Based on the results it was concluded that the

The percentage of PNP degradation by the dual-pulse US-EC coupling process was investigated under different initial pH values. The relationship between the degradation percentage and the initial pH values was shown in Fig. 5. It was found that the initial pH values of the solution had a great impact on degradation with the pulsed process and the degradation percentage was higher in a more acidic solution. When the pH value changed from 3 to 7, the degradation percentage decreased. The results matched that the oxidation of organic compounds was more favorable in acidic media using DSA electrodes, owing to the lower pH values diminishing the oxygen evolution reaction, which in favor of organic LCL161 oxidation [25]. On the other hand, when the pH value changed from 7 to 9, the degradation percentage increased. An increase in pH to alkaline media would result in an increase in the speciation.

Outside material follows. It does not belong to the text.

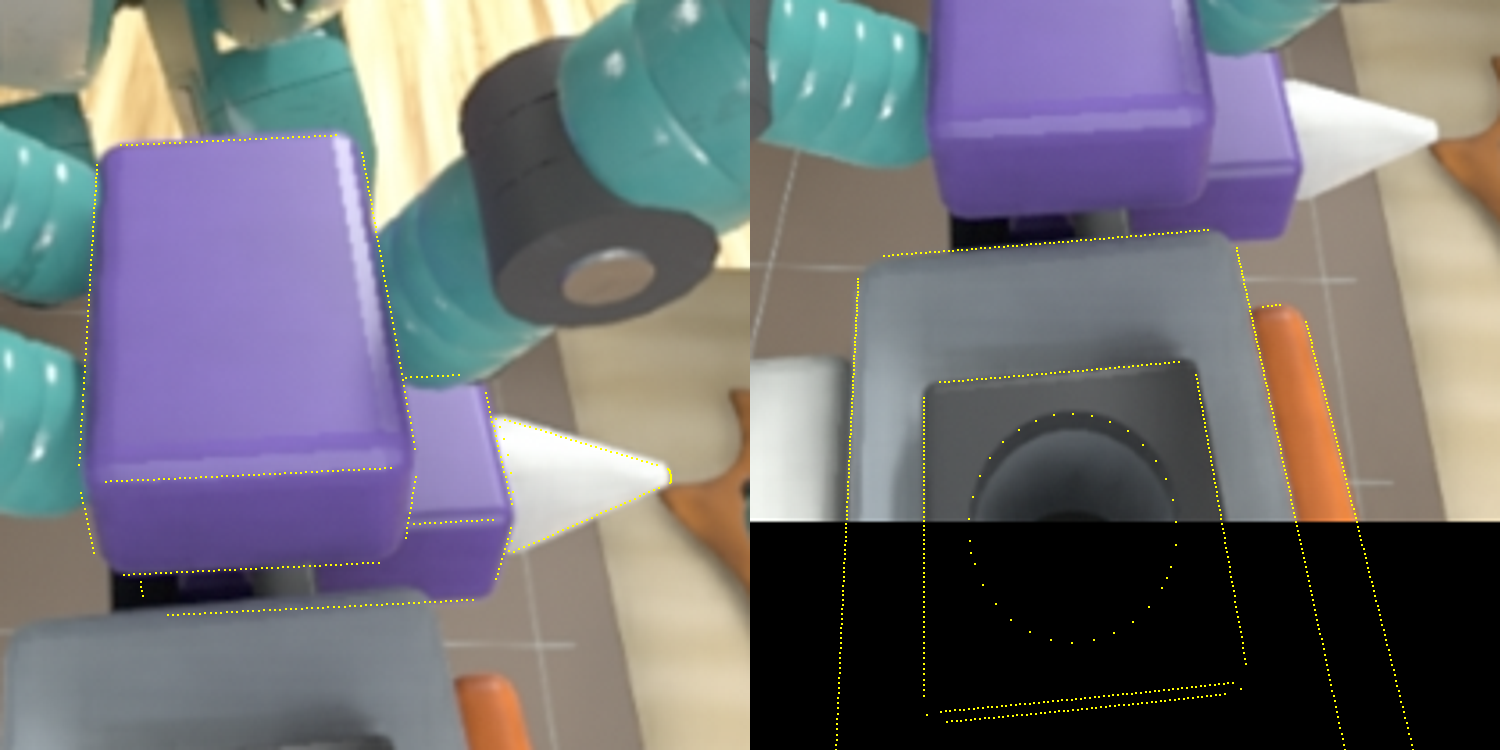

When the electron cloud density on adjacent-contrapuntal position increased with the pH, the electrophilic attack of OH became easier, resulting in a higher PNP removal rate [26]. At pH above 9, more free radicals scavengers might exist and lead to a decrease in the amount of OH radicals, which ultimately led to the decrease of the degradation rate at pH 11 [27]. However, some authors reported that the degradation efficiency was increased in alkaline media [28]. As a result, the impact of initial pH values on the dual-pulse US-EC coupling process might strongly rely on the characteristics of the investigated organics and the supporting electrolyte [29]. In this test, the maximum degradation efficiency was observed at pH = 3, thus pH = 3 can be chosen as an optimal pH value of this process.